Whether it is appropriate to proceed without a hearing
6. On behalf of the Secretary of State, Mr Clarke submitted (at para 2) that the issue of whether the Judge's decision contains an error of law can be decided appropriately on the papers.
7. On the claimant's behalf, Mr Jafferji requested an oral hearing (para 1 of the submissions dated 16 July 2020). He submitted that the appeal is not straightforward, that there is a complex factual background and that the legal issues are also not straightforward. He goes on to say that without the ability to address the judge deciding these issues and any concerns that he or she might have with respect to the case, the claimant will be deprived of a full and proper opportunity to advance his case.
8. Mr Jafferji's submissions go on to rely upon Laws LJ's judgment in Sengupta v Holmes [2002] EWCA Civ 1104 at paras 38 and 47 and extracts including the judgment of Lord Bingham at para 35 and the judgment of Lord Slynn at para 48 of Smith v Parole Board [2005] UKHL 1.

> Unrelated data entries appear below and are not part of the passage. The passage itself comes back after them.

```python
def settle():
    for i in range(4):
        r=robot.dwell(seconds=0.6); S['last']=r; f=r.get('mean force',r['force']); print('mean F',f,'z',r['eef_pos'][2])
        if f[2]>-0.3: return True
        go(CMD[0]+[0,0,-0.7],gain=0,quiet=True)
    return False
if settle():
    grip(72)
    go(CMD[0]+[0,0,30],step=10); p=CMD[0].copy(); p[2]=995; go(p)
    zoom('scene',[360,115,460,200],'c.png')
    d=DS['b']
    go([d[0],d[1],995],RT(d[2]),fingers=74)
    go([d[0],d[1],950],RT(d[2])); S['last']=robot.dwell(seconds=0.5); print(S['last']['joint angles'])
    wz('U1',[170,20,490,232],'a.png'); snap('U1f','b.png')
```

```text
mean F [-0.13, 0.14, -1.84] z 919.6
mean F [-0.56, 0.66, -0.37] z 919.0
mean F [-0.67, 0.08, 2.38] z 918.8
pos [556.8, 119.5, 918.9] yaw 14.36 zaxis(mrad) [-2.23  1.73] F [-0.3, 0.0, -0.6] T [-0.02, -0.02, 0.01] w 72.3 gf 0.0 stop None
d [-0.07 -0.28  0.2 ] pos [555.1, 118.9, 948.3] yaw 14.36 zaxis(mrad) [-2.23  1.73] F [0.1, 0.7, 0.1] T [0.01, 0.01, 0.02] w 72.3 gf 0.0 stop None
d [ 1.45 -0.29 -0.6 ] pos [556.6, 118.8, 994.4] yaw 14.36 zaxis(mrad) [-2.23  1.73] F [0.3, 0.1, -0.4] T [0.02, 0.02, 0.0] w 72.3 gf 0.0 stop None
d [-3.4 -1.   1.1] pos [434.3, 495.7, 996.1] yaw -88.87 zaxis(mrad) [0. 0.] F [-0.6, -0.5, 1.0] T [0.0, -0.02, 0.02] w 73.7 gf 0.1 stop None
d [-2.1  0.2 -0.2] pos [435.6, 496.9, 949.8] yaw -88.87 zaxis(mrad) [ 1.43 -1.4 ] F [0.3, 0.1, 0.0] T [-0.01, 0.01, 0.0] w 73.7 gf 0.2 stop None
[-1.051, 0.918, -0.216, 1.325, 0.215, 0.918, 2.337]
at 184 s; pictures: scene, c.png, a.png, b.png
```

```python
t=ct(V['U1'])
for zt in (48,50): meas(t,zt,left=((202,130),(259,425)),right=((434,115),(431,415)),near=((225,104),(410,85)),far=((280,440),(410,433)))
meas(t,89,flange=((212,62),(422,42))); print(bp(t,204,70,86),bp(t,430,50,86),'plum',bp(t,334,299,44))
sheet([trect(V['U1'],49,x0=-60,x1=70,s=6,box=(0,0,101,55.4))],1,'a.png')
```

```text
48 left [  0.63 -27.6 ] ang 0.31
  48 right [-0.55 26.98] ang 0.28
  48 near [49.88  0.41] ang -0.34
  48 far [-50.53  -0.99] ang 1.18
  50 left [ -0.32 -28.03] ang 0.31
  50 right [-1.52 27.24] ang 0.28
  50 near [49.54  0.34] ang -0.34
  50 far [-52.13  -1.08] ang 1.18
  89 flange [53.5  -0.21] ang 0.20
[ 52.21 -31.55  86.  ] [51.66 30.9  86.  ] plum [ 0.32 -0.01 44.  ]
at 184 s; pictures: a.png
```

9. Mr Jafferji submitted that an oral hearing is fundamentally important in order to ensure that the claimant is able to advance his case fully and properly; that, as the claimant is presently unaware of the view of the Upper Tribunal, he is unable to address any concerns or issues. Furthermore, the outcome of this appeal will have a profound impact on the Article 8 ECHR rights of the claimant, his ex-wife, his daughter by his ex-wife and his ex-wife's second daughter and includes consideration of the best interests of a minor child. He submitted that there is a serious risk that a decision on the papers alone would result in an unfair hearing and an unfair and unsafe decision on this appeal.
10. I have carefully considered Mr Jafferji's submissions.
11. I am aware of the guidance in the case-law, including the Supreme Court's judgment in Osborn and others v Parole Board [2013] UKSC 61. I have taken into account the guidance at para 2 of the Supreme Court's judgment.
12. Given that my decision is limited to the Issues, there is no question of my making findings of fact or hearing oral evidence or considering any evidence at this stage.
13. I take into account the force of the points made in Sengupta v Holmes [2002] EWCA Civ 1104 at para 38 and Wasif v SSHD [2016] EWCA Civ 82 at para 17(3) concerning the power of oral argument as well as the decision in R v Sussex Justices, ex parte McCarthy [1924] 1 KB 256 to the effect that justice must be done and be seen to be done.
14. In addition, I take into account the seriousness of the issues at stake for the individuals concerned. For example, the principles explained in all of the cases I have mentioned are all the more critical when the case concerns a claim for international protection. Although the appeal in the instant case was not brought on asylum grounds, the appeal does concern the claimant's Article 8 claim which does involve consideration of the rights of others, including a minor child and her best interests. These are matters of some seriousness.
15. I have considered all the circumstances very carefully and taken everything into account, including the overriding objective.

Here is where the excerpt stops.